Valentine’s Day

I’d like to do a “romantic” carving for Valentine’s day. Yes, I know it is a Christian holiday, derived from the history of Saint Valentine writing letters to people encouraging them to love each other. Somehow that molted into the lavish statements of Eros we have today.

I added “Valentine” to the key words on the “Heart of David” carving on Etsy. I am curious to see if it attracts any interest.


By the way, the chorus I sing with is selling Singing Valentines. We send a quartet anywhere in the Boston area and express love to a boyfriend, girlfriend, spouse, or probably even and ex. You pick the place, private or public, workplace or during a special dinner. Check out our Singing Valentine’s site. Carvings by Carl has no association, but I’m the co√∂rdinator this year.


I showed a Seder plate to a shop manager today. Great feedback, which underscored the value of letting people help create their own look.

For instance, the letters in the item locations are all rotated so that the PESACH is at the center. Many Seder plates have the labels parallel, so they all can be easily read from one place. When I’ve asked about this feature, I find that about 60% of people prefer the letters to line up with each other, and 40% prefer them to radiate from the center. With some customization interface, this could be determined as part of customizing a plate.

Custom carving to order caries more obvious value, and it could be more fun for me, too. I like making things specially for people who want them. It may soon be time engineer the user interface that enables selecting options, and quickly renders images with the particular selected collection of features.

Sunday, Sunday…

Sunday I should be back in the workshop. I have some new wood to try — Spanish Cedar. It doesn’t have the aroma of the cedar for a closet, but it does have a rich, golden color — like roasted almonds. If even a few things go right, I’ll be working with it tomorrow.

I’ve went over my machine. I checked the servo-motor brushes (no visible wear) and the spindle brushes (maybe 25% wear). The first wave of intense use loosened some parts and changed the alignment. After strengthening the parts that needed it, the leg length dimensions changed by a tenth of an inch or so. I was delighted — it was time to calibrate!

I had already written new calibration code to better estimate the construction measurement errors, and wrote last weekend new code to sample the data the calibration routine needs. The calibration code is exciting because it take advantage of modern computers to do a better job than my old calibration code. The code now runs multi-threaded and multi-core, pushing my Intel I-7 processor to the limits. It simultaneously estimates all seventy-two (72) simple sources of error, and does so based on a much simpler and more automated data capture system.

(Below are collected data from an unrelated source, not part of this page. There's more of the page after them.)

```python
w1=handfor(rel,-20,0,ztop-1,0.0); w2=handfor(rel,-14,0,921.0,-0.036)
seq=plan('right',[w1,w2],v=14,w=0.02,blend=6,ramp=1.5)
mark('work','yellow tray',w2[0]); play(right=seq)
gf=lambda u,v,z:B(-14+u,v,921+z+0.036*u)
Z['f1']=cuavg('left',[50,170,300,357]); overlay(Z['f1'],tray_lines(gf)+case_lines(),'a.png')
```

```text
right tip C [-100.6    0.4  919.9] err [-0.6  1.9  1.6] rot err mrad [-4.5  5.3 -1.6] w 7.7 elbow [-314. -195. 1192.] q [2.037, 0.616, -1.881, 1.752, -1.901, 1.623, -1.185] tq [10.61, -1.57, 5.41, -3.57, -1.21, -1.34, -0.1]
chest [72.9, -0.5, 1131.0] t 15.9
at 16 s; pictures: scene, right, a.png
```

More importantly, though, I took a hard look at the results from my first calibration (something like three to five years ago), and saw that the results were terrible! Points that I know are (nearly) co-planar were deduced to be over an inch out of the common plane. I would have been far more accurate using my measurements than the results of my previous calibration.

So tomorrow, I may not be running with a completely calibrated machine, but it will be far more accurate than I was using before.

Now, will the accuracy actually make much difference? Probably not, since my process compensated for many distortions — including internal position errors. Tomorrow should reveal the difference.

Back to the Spanish Cedar… it has a great deal of harden pitch in the wood. I may choose to finish with oil diluted by mineral spirits, or perhaps I’ll go with shellac. I’ll check my references. I still want a stain resistant surface — it won’t do to have beet juice from the red horseradish stain the plate.